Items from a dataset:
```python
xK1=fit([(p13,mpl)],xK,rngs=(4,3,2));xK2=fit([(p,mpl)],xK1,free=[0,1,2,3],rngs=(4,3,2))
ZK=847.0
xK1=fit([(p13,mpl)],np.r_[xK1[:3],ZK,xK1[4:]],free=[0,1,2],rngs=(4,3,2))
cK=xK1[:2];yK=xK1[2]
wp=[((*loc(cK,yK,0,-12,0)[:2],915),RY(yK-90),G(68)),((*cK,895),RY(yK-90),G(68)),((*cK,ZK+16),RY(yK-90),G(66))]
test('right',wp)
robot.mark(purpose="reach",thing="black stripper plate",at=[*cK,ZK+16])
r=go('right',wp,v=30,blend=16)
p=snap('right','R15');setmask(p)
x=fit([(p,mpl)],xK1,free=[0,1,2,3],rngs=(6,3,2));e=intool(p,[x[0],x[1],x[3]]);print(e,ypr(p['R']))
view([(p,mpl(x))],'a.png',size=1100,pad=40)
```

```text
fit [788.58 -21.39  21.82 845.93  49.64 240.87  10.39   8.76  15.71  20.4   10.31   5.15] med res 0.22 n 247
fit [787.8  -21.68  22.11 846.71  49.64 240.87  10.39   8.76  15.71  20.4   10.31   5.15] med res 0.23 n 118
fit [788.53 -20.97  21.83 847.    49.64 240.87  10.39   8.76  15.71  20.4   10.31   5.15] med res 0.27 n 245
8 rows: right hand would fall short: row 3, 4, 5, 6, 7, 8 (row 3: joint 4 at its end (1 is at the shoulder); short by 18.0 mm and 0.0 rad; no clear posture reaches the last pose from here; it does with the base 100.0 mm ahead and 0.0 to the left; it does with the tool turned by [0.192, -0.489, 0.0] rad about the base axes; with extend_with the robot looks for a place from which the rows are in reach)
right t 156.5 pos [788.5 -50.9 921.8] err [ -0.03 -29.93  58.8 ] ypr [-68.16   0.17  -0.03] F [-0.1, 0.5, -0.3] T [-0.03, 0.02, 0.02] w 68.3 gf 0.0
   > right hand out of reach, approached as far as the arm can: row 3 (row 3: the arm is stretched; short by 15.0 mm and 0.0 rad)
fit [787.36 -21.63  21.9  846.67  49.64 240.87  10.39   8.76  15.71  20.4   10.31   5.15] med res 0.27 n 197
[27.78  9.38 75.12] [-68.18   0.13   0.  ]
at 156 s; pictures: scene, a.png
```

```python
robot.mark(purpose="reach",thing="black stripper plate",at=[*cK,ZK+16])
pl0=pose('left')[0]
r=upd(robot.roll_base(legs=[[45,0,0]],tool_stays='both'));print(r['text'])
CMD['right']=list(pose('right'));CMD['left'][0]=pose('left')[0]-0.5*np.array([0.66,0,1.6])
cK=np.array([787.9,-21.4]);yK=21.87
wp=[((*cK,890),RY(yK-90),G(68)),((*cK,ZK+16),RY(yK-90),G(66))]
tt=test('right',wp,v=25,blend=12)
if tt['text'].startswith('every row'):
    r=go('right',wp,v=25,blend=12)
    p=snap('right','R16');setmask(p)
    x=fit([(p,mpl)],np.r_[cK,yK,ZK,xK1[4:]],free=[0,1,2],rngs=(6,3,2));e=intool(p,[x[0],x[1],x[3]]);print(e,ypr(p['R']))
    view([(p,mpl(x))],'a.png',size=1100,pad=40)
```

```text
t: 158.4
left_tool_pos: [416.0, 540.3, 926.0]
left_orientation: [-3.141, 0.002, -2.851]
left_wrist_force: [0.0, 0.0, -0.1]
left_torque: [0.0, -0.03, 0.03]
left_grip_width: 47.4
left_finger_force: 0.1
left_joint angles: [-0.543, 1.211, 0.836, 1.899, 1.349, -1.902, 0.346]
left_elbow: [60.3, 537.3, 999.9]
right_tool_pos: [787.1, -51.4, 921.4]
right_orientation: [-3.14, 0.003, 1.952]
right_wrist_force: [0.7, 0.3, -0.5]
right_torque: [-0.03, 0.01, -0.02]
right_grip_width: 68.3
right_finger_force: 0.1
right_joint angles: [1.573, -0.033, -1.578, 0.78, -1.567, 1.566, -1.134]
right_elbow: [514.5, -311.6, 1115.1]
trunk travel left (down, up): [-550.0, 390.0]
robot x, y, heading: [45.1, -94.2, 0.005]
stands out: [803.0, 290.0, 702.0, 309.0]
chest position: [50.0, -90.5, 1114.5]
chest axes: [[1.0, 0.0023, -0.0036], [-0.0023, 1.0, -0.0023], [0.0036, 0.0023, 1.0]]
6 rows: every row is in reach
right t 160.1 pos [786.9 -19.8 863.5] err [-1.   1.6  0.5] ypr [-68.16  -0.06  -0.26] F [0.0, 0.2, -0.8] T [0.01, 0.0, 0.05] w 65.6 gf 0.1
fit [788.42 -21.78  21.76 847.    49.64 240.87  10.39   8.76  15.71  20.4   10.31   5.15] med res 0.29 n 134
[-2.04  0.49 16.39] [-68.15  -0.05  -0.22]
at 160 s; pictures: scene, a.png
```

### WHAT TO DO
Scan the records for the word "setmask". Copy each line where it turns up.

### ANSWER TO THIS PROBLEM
p=snap('right','R15');setmask(p)
    p=snap('right','R16');setmask(p)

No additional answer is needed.